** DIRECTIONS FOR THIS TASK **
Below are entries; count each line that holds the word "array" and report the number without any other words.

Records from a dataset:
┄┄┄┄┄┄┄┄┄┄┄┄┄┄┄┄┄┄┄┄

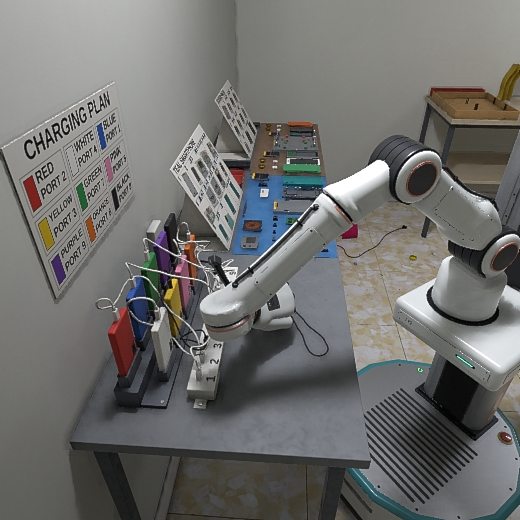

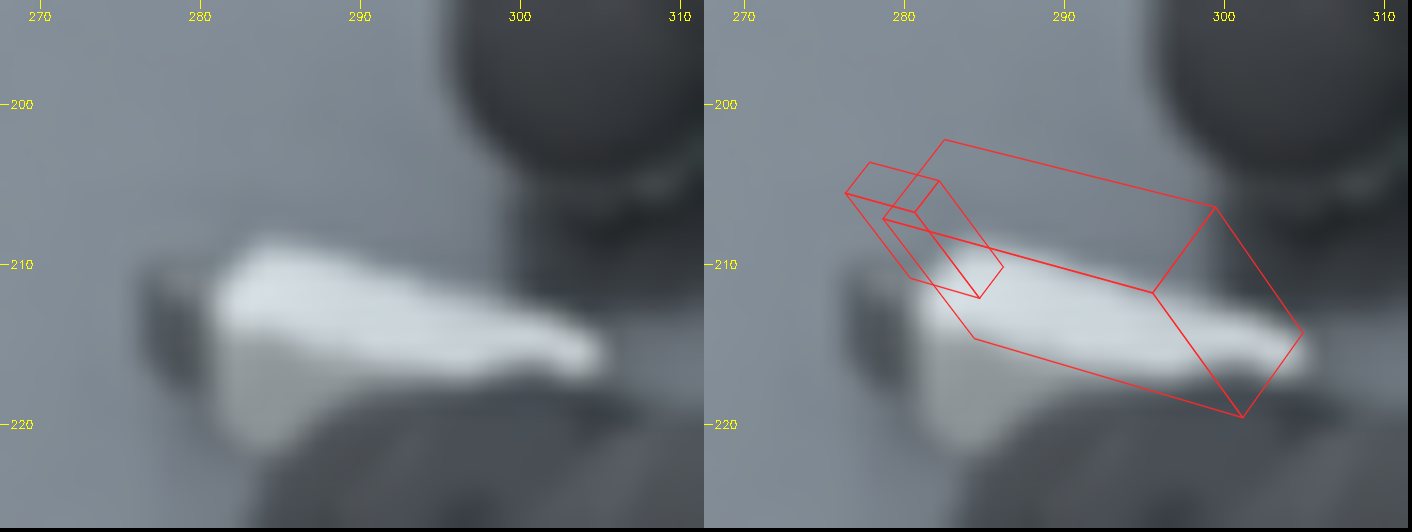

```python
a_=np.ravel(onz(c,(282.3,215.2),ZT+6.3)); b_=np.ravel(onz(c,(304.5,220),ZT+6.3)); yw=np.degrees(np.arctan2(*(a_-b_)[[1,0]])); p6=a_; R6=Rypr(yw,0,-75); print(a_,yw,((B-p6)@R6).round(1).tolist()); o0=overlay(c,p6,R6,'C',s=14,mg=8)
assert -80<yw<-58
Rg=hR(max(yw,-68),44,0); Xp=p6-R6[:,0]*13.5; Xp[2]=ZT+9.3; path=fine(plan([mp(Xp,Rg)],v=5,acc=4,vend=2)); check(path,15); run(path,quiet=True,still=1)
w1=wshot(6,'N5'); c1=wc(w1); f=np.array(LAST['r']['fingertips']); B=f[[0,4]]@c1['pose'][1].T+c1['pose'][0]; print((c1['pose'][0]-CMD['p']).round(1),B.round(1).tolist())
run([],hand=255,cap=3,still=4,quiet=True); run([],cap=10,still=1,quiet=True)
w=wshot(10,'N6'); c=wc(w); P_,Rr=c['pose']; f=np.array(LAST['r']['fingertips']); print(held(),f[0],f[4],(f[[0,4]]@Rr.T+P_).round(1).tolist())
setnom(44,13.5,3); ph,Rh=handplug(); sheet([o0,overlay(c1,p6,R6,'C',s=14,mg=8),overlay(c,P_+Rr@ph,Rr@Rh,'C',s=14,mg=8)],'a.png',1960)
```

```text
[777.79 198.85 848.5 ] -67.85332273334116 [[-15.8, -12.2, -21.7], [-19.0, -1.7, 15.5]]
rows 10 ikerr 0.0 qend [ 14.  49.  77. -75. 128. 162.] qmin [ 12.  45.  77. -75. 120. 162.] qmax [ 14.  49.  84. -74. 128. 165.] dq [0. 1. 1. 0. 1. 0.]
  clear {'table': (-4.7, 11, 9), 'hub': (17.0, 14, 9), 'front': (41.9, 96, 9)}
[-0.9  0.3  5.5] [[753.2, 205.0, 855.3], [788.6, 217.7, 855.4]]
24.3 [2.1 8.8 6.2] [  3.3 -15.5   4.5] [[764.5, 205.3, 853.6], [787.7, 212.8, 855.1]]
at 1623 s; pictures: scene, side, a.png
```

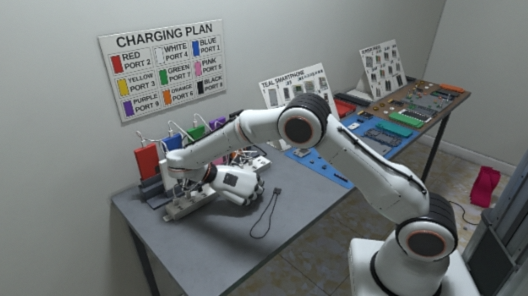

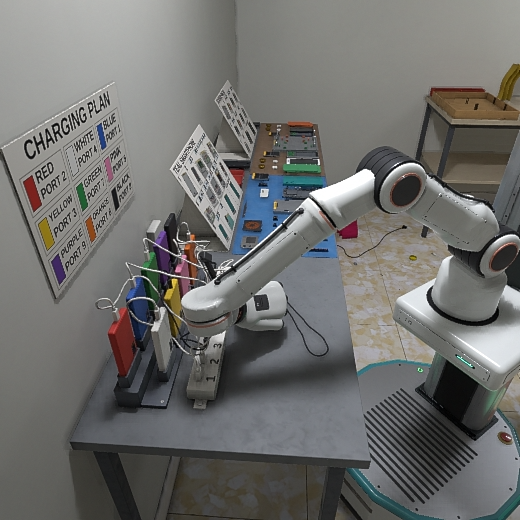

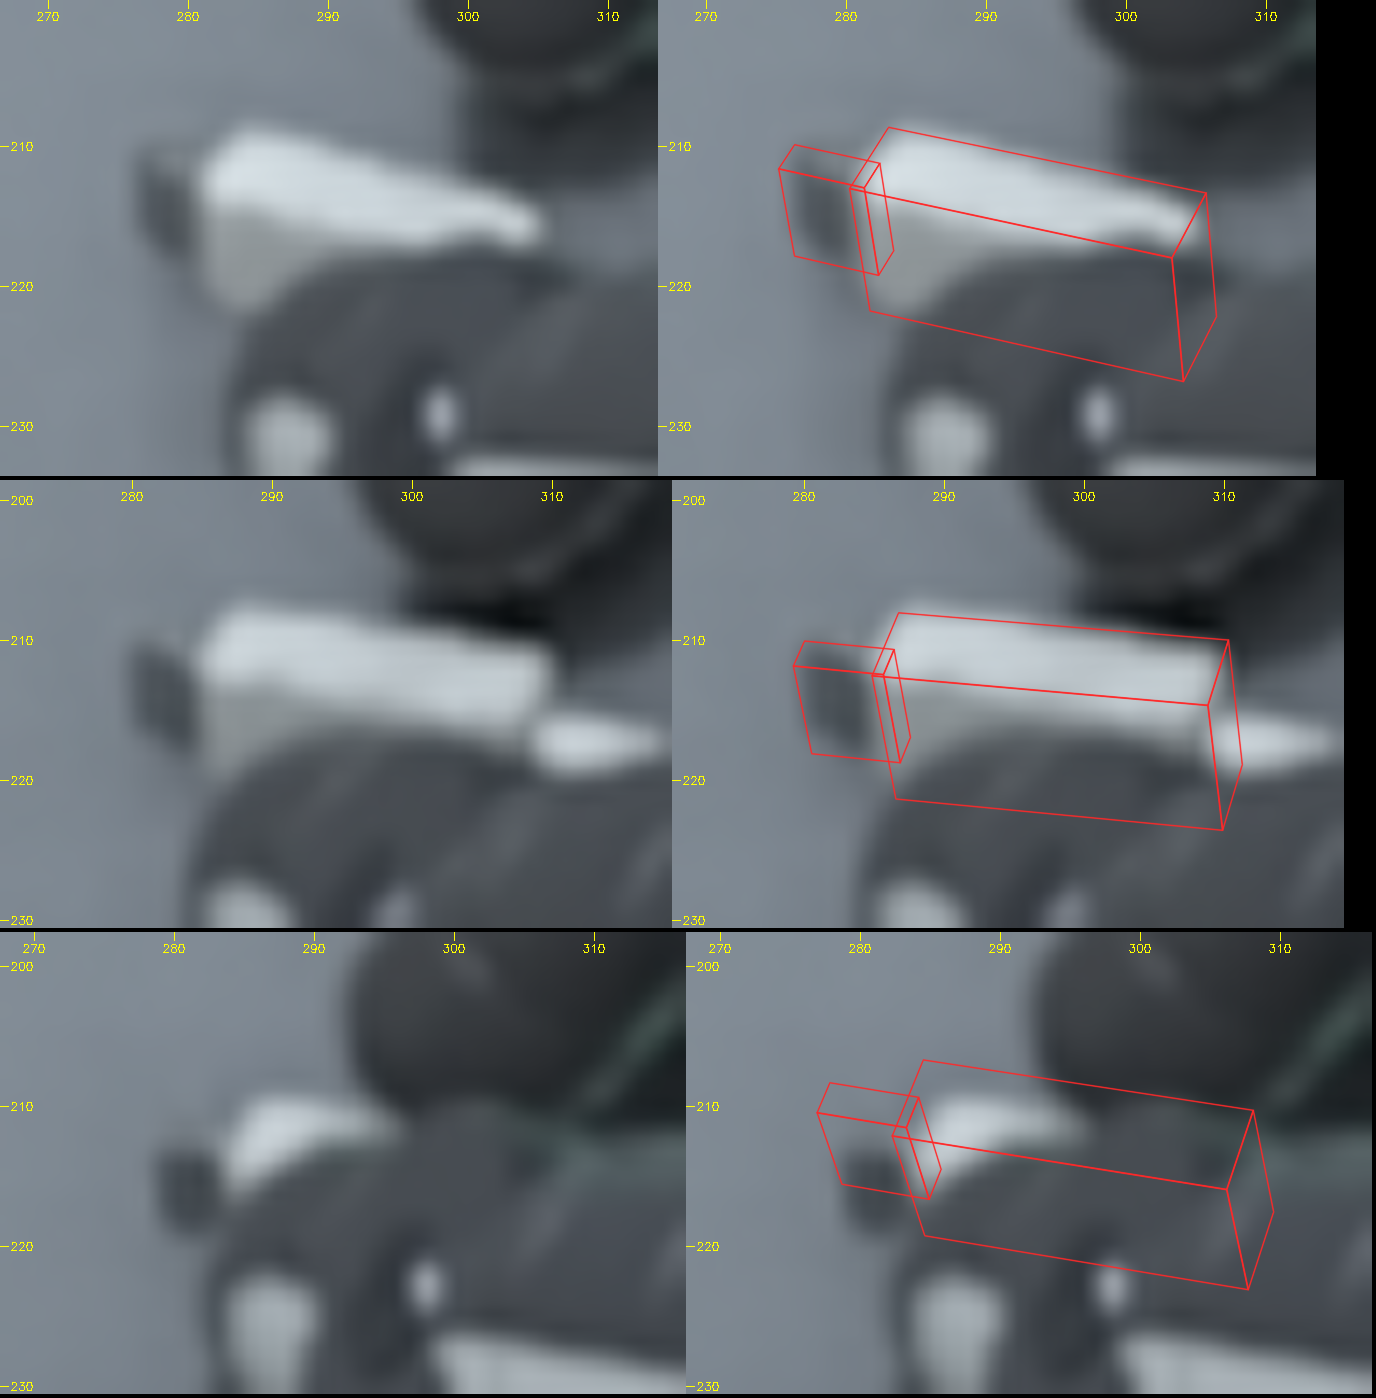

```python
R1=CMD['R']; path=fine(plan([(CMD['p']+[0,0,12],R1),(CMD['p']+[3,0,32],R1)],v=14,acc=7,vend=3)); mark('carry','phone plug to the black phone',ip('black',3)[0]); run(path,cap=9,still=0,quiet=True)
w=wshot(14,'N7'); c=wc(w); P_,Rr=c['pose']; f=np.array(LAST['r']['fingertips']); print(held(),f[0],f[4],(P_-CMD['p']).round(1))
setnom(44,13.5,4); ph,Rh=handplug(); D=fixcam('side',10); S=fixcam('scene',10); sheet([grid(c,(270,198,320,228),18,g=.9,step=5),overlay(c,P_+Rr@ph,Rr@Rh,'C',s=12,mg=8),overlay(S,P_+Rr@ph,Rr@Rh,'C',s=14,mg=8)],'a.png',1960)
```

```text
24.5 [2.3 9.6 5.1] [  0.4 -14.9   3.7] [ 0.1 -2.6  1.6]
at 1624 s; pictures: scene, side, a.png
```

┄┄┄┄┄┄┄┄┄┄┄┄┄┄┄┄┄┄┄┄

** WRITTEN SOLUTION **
3